Descriptions, Reviews, Etc.
Publisher Description:
Existentialisms arise when the foundations of being, such as meaning, morals, and purpose come under assault. In the first-wave of existentialism, writings typified by Kierkegaard, Dostoevsky, and Nietzsche concerned the increasingly apparent inability of religion, and religious tradition, to
support a foundation of being. Second-wave existentialism, personified philosophically by Sartre, Camus, and de Beauvoir, developed in response to similar realizations about the overly optimistic Enlightenment vision of reason and the common good.

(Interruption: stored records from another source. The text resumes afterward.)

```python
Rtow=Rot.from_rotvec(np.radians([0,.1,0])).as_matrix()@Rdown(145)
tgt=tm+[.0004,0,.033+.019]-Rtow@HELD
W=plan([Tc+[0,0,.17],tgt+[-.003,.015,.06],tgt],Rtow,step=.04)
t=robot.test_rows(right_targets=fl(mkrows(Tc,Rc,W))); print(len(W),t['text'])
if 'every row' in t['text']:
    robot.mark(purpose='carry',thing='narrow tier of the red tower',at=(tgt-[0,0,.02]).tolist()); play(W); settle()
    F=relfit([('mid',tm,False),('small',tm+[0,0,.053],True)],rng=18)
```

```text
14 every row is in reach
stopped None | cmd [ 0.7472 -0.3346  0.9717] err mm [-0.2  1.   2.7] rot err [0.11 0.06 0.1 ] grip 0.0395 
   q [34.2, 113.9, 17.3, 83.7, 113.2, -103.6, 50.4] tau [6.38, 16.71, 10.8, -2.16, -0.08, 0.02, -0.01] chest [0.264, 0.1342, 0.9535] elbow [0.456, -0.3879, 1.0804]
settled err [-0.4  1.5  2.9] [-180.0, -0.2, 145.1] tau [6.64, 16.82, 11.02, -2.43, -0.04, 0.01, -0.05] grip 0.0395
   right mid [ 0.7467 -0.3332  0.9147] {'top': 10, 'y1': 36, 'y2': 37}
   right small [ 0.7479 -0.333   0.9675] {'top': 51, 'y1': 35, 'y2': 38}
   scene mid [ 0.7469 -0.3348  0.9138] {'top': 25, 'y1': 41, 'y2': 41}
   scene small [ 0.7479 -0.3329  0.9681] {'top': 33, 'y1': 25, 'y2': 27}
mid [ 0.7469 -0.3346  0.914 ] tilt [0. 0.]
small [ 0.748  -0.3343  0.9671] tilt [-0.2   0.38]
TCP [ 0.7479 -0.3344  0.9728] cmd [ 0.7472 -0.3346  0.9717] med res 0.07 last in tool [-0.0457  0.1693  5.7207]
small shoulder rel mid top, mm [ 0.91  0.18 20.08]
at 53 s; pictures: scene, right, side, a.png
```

The third-wave of existentialism, a new existentialism, developed in response to advances in the neurosciences that threaten the last vestiges of an immaterial soul or self. Given the increasing explanatory and therapeutic power of neuroscience, the mind no longer stands apart from the world to
serve as a foundation of meaning. This produces foundational anxiety.

In Neuroexistentialism, a group of contributors that includes some of the world's leading philosophers, neuroscientists, cognitive scientists, and legal scholars, explores the anxiety caused by third-wave existentialism and possible responses to it. Together, these essays tackle our
neuroexistentialist predicament, and explore what the mind sciences can tell us about morality, love, emotion, autonomy, consciousness, selfhood, free will, moral responsibility, law, the nature of criminal punishment, meaning in life, and purpose.